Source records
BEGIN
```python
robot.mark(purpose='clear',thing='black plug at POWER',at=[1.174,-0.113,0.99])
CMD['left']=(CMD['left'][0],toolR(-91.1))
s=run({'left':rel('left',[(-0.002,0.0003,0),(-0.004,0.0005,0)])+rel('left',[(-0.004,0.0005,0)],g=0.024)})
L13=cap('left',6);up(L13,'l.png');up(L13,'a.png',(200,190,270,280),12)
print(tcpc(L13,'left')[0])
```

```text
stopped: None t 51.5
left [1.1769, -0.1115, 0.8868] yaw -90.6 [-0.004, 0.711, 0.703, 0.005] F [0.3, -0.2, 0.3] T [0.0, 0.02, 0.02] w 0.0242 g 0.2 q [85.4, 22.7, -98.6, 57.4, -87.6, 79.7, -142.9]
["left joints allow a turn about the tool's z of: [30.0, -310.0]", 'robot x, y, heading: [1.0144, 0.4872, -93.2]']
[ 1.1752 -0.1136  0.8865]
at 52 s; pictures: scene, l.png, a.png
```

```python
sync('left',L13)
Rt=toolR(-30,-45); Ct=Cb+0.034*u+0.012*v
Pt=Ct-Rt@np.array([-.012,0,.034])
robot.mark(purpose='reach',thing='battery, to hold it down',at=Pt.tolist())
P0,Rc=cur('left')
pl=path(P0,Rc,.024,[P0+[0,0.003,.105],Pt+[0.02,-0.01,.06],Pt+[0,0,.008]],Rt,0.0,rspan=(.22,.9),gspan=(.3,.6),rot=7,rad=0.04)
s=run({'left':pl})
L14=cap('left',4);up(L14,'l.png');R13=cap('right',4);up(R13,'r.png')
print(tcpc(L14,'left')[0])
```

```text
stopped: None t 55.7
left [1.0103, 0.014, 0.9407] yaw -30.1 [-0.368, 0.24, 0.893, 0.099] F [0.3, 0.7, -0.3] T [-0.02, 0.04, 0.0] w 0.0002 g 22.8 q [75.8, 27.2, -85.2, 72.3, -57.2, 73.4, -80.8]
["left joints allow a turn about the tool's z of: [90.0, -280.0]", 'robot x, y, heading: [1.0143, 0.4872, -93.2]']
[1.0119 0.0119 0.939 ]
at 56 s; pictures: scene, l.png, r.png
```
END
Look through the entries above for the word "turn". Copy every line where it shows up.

["left joints allow a turn about the tool's z of: [30.0, -310.0]", 'robot x, y, heading: [1.0144, 0.4872, -93.2]']
["left joints allow a turn about the tool's z of: [90.0, -280.0]", 'robot x, y, heading: [1.0143, 0.4872, -93.2]']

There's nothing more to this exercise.